One thing you can do to address them is to stash the large commit to the side, then piece by piece pull it into a new branch as a series of smaller commits. This also give a good opportunity to refactor before delivery, now that you know what the code is going to do and how.

4. necovek ◴[] No.42167335[source]
This means that you should look to break up a "major feature" into smaller, iterative steps to delivery.

In general, the biggest hurdle engineers need to overcome is to believe it is possible and then simply start thinking in terms of delivering value with every single branch (hopefully user value, but a refactoring counts too), and what are the small steps that get us there?

The benefits are amazing:

* Changes are likely to be limited to only one "thing", thus making them both lower-risk and easier to review and QA

* With every step shipped to production, you learn if it is providing the benefit you are looking for or if you need to pivot

* You are not developing a feature branch while "main" moves at the same time, and wasting time on keeping up with it

* If the project gets stopped 3 months in, you have still delivered some value, including those in-between refactorings

* Your customers love you since they are seeing improvements regularly

* There is never any high-risk, big "release" where you need to sit around as 24/7 support and wait for bugs to rear their heads

I am happy to give some guidance myself: what is the "major feature" you think can only be done with a single, large change all at once? (I've done huge DB model changes affecting 100Ms of rows with no downtime, merged two "subapps" into one, migrated monoliths to microservices etc, but also built new full-stack complex features with branches with diff size being less than 400 lines for each)

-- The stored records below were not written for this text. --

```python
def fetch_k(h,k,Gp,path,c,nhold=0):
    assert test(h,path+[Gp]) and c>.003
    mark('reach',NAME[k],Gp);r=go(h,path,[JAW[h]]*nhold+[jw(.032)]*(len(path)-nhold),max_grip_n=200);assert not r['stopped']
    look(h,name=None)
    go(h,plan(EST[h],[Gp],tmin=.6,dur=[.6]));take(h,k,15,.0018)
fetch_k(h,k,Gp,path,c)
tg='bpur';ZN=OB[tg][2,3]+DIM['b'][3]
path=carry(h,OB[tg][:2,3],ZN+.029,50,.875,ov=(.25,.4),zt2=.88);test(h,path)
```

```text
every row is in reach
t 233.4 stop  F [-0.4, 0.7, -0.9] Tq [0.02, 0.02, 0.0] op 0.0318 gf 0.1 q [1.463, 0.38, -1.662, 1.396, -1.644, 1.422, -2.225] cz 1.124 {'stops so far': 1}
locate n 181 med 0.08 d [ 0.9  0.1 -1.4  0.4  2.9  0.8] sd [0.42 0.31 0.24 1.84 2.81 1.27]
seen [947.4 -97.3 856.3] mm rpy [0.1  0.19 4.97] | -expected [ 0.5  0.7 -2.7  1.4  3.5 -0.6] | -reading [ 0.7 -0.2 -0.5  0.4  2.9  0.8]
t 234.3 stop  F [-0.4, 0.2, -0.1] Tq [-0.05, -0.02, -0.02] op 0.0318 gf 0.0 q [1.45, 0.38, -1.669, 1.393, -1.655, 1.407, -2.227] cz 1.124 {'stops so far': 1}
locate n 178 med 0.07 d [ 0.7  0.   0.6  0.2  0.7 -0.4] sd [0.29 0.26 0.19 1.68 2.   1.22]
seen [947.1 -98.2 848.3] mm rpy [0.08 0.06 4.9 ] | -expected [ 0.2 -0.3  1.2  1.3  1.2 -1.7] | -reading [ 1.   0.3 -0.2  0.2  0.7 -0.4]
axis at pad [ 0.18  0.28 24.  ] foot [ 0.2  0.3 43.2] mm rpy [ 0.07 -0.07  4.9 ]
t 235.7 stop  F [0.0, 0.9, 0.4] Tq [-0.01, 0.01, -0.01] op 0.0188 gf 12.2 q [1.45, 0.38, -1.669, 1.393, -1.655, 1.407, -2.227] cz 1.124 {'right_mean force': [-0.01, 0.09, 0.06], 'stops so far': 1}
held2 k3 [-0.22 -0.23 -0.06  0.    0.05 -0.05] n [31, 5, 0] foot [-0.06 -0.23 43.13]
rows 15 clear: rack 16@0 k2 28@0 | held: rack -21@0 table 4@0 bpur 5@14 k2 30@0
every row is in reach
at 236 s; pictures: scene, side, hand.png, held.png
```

5. tripple6 ◴[] No.42167418[source]
Having a massive major feature done as a single commit is evil. Merging two branches may conclude combining a unit of work, a major feature, a minor feature with the main branch (of course once the topic branch is merged to the upstream, and never vice versa [rebase in git terminology]). This is logically "a big commit" constructed from a concrete amount of small commits. Additionally, having small atomic commits also makes reverting a commit a trivial operation regardless the branch the commit was introduced in. Bisecting a range of small commits also makes finding a bad commit easier.